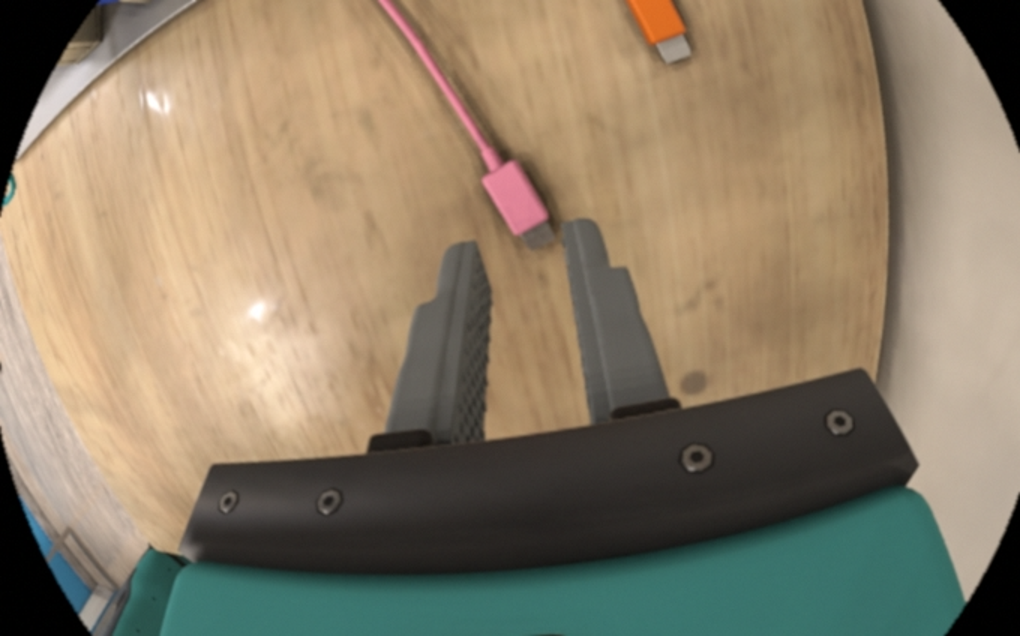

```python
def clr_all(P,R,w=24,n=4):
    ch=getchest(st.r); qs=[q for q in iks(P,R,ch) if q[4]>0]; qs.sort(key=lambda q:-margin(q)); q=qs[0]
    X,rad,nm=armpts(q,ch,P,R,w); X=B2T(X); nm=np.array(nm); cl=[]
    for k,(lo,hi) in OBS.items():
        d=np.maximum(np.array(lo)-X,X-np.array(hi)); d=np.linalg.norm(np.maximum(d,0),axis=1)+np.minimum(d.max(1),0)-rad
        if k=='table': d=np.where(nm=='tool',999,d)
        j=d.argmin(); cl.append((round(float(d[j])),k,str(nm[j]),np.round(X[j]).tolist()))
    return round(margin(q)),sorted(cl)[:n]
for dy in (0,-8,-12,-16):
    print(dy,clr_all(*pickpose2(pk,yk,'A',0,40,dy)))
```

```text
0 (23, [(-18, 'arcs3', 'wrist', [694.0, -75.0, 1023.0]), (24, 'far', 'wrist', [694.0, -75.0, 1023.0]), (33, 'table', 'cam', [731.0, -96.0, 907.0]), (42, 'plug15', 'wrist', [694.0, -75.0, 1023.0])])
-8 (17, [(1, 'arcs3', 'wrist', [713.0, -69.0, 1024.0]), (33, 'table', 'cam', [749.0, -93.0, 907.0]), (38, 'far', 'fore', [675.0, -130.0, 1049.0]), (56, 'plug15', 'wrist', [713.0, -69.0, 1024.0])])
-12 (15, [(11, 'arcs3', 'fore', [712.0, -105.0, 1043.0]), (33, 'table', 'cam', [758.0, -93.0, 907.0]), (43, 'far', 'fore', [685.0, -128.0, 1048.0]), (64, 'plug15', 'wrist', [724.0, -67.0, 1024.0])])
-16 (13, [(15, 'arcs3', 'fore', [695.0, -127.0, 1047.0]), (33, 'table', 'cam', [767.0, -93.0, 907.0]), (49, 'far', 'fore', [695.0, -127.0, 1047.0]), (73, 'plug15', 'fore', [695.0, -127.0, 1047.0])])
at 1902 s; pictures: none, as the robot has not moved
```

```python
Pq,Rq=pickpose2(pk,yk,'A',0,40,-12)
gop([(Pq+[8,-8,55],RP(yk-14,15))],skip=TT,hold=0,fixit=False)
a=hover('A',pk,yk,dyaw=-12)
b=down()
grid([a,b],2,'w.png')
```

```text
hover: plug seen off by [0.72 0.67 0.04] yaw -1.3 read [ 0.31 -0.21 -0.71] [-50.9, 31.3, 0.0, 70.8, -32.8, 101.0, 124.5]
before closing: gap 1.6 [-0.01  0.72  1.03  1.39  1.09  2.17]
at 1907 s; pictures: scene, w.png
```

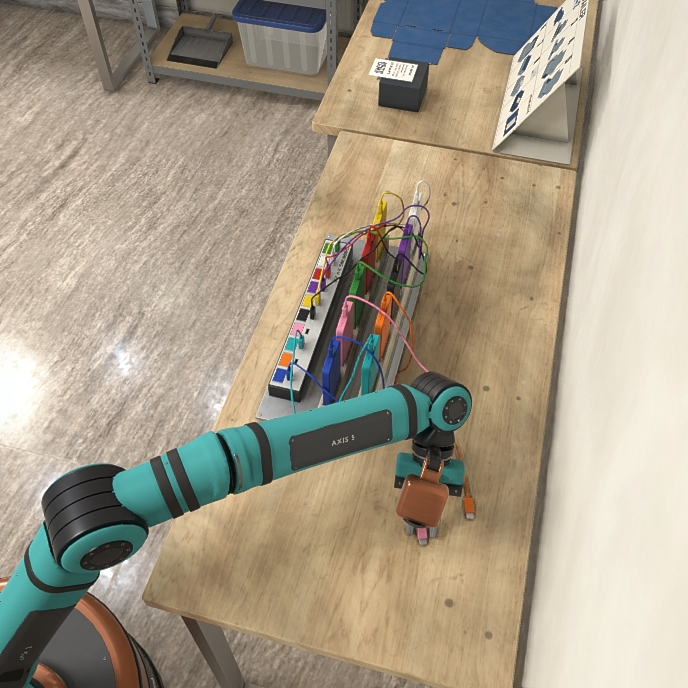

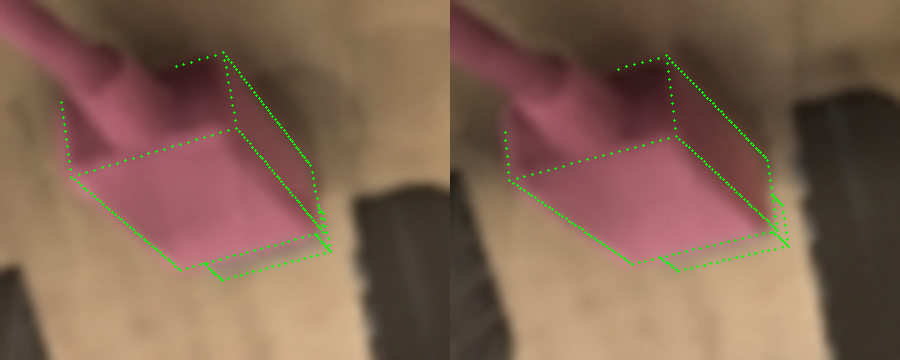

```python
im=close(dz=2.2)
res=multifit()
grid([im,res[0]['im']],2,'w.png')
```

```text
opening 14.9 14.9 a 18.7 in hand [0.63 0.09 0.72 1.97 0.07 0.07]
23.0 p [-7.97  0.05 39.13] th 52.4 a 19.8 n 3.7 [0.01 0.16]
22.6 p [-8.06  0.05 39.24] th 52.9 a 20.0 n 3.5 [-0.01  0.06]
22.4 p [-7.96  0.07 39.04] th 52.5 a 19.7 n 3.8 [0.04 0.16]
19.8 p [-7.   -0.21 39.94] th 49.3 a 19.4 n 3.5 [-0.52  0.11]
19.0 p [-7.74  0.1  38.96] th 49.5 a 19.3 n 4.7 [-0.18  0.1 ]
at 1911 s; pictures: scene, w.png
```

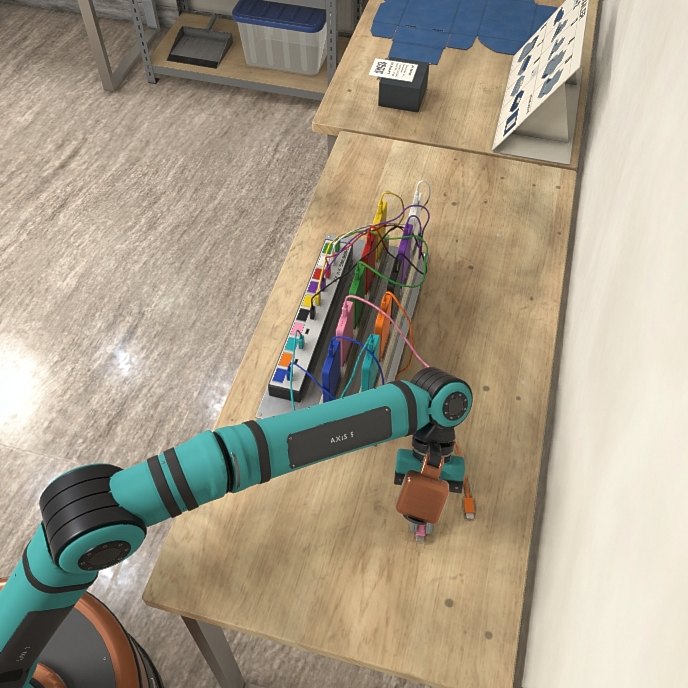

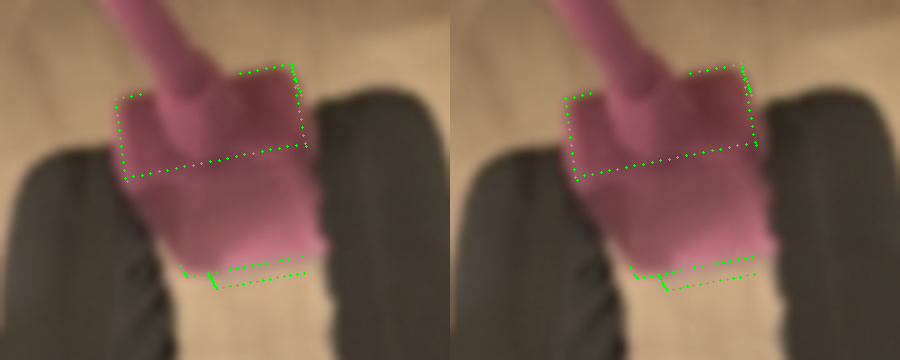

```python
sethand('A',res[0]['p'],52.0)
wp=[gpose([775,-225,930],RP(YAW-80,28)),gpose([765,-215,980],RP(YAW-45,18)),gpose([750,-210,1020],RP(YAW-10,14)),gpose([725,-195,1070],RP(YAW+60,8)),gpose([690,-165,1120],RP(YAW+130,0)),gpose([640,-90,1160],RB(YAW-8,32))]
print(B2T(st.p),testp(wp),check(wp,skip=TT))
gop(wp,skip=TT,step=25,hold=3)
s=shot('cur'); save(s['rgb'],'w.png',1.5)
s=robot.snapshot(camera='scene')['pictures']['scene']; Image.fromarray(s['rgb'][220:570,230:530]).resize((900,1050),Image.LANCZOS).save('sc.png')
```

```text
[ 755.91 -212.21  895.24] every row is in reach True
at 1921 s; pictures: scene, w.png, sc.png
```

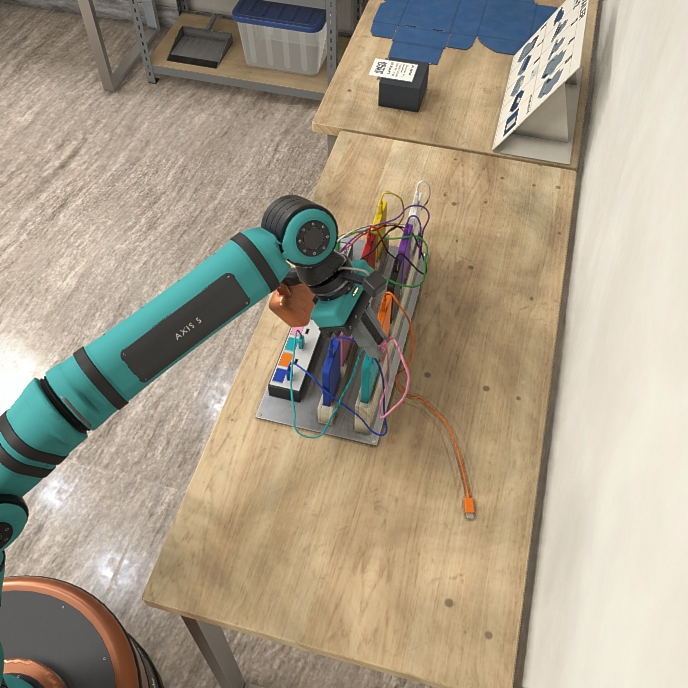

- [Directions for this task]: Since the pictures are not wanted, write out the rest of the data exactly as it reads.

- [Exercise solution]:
```python
def clr_all(P,R,w=24,n=4):
    ch=getchest(st.r); qs=[q for q in iks(P,R,ch) if q[4]>0]; qs.sort(key=lambda q:-margin(q)); q=qs[0]
    X,rad,nm=armpts(q,ch,P,R,w); X=B2T(X); nm=np.array(nm); cl=[]
    for k,(lo,hi) in OBS.items():
        d=np.maximum(np.array(lo)-X,X-np.array(hi)); d=np.linalg.norm(np.maximum(d,0),axis=1)+np.minimum(d.max(1),0)-rad
        if k=='table': d=np.where(nm=='tool',999,d)
        j=d.argmin(); cl.append((round(float(d[j])),k,str(nm[j]),np.round(X[j]).tolist()))
    return round(margin(q)),sorted(cl)[:n]
for dy in (0,-8,-12,-16):
    print(dy,clr_all(*pickpose2(pk,yk,'A',0,40,dy)))
```

```text
0 (23, [(-18, 'arcs3', 'wrist', [694.0, -75.0, 1023.0]), (24, 'far', 'wrist', [694.0, -75.0, 1023.0]), (33, 'table', 'cam', [731.0, -96.0, 907.0]), (42, 'plug15', 'wrist', [694.0, -75.0, 1023.0])])
-8 (17, [(1, 'arcs3', 'wrist', [713.0, -69.0, 1024.0]), (33, 'table', 'cam', [749.0, -93.0, 907.0]), (38, 'far', 'fore', [675.0, -130.0, 1049.0]), (56, 'plug15', 'wrist', [713.0, -69.0, 1024.0])])
-12 (15, [(11, 'arcs3', 'fore', [712.0, -105.0, 1043.0]), (33, 'table', 'cam', [758.0, -93.0, 907.0]), (43, 'far', 'fore', [685.0, -128.0, 1048.0]), (64, 'plug15', 'wrist', [724.0, -67.0, 1024.0])])
-16 (13, [(15, 'arcs3', 'fore', [695.0, -127.0, 1047.0]), (33, 'table', 'cam', [767.0, -93.0, 907.0]), (49, 'far', 'fore', [695.0, -127.0, 1047.0]), (73, 'plug15', 'fore', [695.0, -127.0, 1047.0])])
at 1902 s; pictures: none, as the robot has not moved
```

```python
Pq,Rq=pickpose2(pk,yk,'A',0,40,-12)
gop([(Pq+[8,-8,55],RP(yk-14,15))],skip=TT,hold=0,fixit=False)
a=hover('A',pk,yk,dyaw=-12)
b=down()
grid([a,b],2,'w.png')
```

```text
hover: plug seen off by [0.72 0.67 0.04] yaw -1.3 read [ 0.31 -0.21 -0.71] [-50.9, 31.3, 0.0, 70.8, -32.8, 101.0, 124.5]
before closing: gap 1.6 [-0.01  0.72  1.03  1.39  1.09  2.17]
at 1907 s; pictures: scene, w.png
```



```python
im=close(dz=2.2)
res=multifit()
grid([im,res[0]['im']],2,'w.png')
```

```text
opening 14.9 14.9 a 18.7 in hand [0.63 0.09 0.72 1.97 0.07 0.07]
23.0 p [-7.97  0.05 39.13] th 52.4 a 19.8 n 3.7 [0.01 0.16]
22.6 p [-8.06  0.05 39.24] th 52.9 a 20.0 n 3.5 [-0.01  0.06]
22.4 p [-7.96  0.07 39.04] th 52.5 a 19.7 n 3.8 [0.04 0.16]
19.8 p [-7.   -0.21 39.94] th 49.3 a 19.4 n 3.5 [-0.52  0.11]
19.0 p [-7.74  0.1  38.96] th 49.5 a 19.3 n 4.7 [-0.18  0.1 ]
at 1911 s; pictures: scene, w.png
```



```python
sethand('A',res[0]['p'],52.0)
wp=[gpose([775,-225,930],RP(YAW-80,28)),gpose([765,-215,980],RP(YAW-45,18)),gpose([750,-210,1020],RP(YAW-10,14)),gpose([725,-195,1070],RP(YAW+60,8)),gpose([690,-165,1120],RP(YAW+130,0)),gpose([640,-90,1160],RB(YAW-8,32))]
print(B2T(st.p),testp(wp),check(wp,skip=TT))
gop(wp,skip=TT,step=25,hold=3)
s=shot('cur'); save(s['rgb'],'w.png',1.5)
s=robot.snapshot(camera='scene')['pictures']['scene']; Image.fromarray(s['rgb'][220:570,230:530]).resize((900,1050),Image.LANCZOS).save('sc.png')
```

```text
[ 755.91 -212.21  895.24] every row is in reach True
at 1921 s; pictures: scene, w.png, sc.png
```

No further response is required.